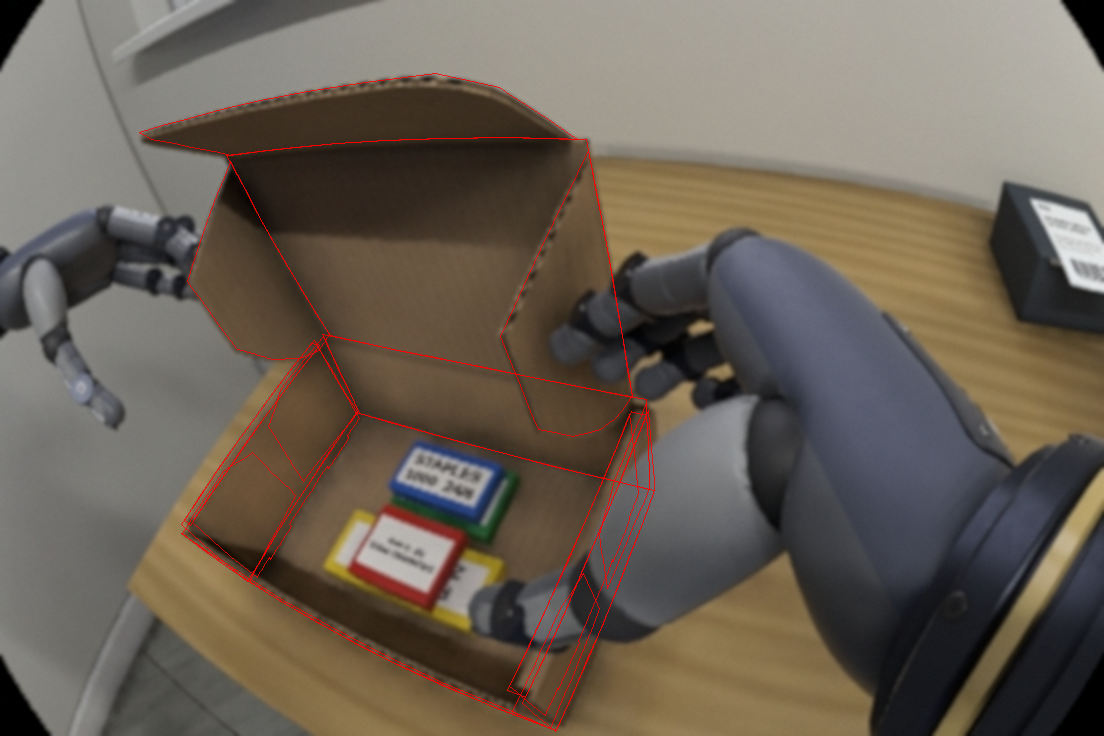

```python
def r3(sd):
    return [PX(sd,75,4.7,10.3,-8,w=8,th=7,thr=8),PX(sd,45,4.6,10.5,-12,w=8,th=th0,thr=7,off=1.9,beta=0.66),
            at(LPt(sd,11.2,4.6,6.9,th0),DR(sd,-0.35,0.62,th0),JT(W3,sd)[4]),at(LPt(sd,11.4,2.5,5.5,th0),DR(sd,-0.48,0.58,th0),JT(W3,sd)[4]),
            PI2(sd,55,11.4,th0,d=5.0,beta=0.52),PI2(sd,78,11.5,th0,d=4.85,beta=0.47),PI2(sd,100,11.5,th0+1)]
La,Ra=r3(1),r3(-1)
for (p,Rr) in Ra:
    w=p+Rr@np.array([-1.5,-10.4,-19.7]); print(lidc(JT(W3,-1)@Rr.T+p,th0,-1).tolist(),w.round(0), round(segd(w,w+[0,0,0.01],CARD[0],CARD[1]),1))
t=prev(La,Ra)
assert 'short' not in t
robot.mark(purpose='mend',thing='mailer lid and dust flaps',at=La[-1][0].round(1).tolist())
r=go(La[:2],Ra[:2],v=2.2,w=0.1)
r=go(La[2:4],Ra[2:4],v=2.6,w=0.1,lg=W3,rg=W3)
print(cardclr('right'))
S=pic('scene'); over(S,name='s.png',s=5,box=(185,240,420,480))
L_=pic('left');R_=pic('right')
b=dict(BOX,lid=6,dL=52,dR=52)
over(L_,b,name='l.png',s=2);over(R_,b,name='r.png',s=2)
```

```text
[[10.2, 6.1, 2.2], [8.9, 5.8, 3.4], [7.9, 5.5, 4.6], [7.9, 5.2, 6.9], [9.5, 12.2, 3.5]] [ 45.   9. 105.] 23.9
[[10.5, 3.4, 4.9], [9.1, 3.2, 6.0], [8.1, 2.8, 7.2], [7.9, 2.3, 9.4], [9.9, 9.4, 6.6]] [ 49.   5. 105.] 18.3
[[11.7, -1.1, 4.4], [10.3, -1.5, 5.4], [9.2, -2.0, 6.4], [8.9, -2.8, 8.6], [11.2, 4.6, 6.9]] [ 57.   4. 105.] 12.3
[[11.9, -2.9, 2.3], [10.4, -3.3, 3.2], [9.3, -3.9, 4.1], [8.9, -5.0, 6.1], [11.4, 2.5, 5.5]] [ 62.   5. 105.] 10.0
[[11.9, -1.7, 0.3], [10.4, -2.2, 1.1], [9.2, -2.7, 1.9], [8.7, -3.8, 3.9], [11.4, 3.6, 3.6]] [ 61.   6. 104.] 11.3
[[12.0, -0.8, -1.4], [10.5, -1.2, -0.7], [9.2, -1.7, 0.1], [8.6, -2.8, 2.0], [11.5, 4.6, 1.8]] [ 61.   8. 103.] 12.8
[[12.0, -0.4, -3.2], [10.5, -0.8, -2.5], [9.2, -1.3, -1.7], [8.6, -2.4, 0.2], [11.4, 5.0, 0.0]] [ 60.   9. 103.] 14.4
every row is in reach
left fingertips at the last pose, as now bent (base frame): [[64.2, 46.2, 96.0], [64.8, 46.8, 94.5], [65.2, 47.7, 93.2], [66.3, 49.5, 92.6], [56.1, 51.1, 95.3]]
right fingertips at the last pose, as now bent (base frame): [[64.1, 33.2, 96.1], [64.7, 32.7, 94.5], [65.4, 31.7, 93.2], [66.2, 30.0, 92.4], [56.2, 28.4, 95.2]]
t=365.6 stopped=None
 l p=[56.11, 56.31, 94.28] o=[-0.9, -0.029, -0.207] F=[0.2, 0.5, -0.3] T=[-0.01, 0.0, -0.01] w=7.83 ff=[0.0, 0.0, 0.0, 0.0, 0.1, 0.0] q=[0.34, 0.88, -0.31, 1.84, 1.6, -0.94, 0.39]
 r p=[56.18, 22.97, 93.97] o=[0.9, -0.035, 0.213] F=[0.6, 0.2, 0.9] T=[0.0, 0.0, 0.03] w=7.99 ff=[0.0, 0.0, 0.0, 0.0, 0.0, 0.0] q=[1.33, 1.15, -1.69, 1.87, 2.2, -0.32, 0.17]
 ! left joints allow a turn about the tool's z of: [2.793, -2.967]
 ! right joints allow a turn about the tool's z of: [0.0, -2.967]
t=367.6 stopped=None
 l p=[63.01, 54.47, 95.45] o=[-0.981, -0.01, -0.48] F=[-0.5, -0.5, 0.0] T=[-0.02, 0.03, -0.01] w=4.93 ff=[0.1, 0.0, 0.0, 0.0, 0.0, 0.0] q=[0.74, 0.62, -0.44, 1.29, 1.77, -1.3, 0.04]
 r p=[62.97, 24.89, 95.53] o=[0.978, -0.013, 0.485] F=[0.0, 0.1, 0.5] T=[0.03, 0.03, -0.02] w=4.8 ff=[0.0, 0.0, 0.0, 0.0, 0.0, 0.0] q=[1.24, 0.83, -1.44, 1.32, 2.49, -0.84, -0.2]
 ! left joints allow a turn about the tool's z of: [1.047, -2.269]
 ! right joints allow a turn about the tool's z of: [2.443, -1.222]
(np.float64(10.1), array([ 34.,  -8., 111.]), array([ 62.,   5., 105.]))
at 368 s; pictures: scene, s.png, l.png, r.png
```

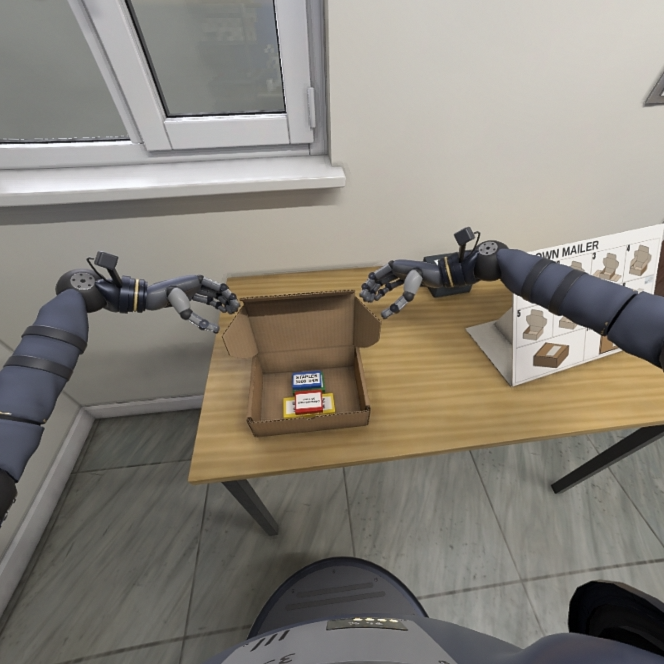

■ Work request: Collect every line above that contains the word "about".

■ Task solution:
 ! left joints allow a turn about the tool's z of: [2.793, -2.967]
 ! right joints allow a turn about the tool's z of: [0.0, -2.967]
 ! left joints allow a turn about the tool's z of: [1.047, -2.269]
 ! right joints allow a turn about the tool's z of: [2.443, -1.222]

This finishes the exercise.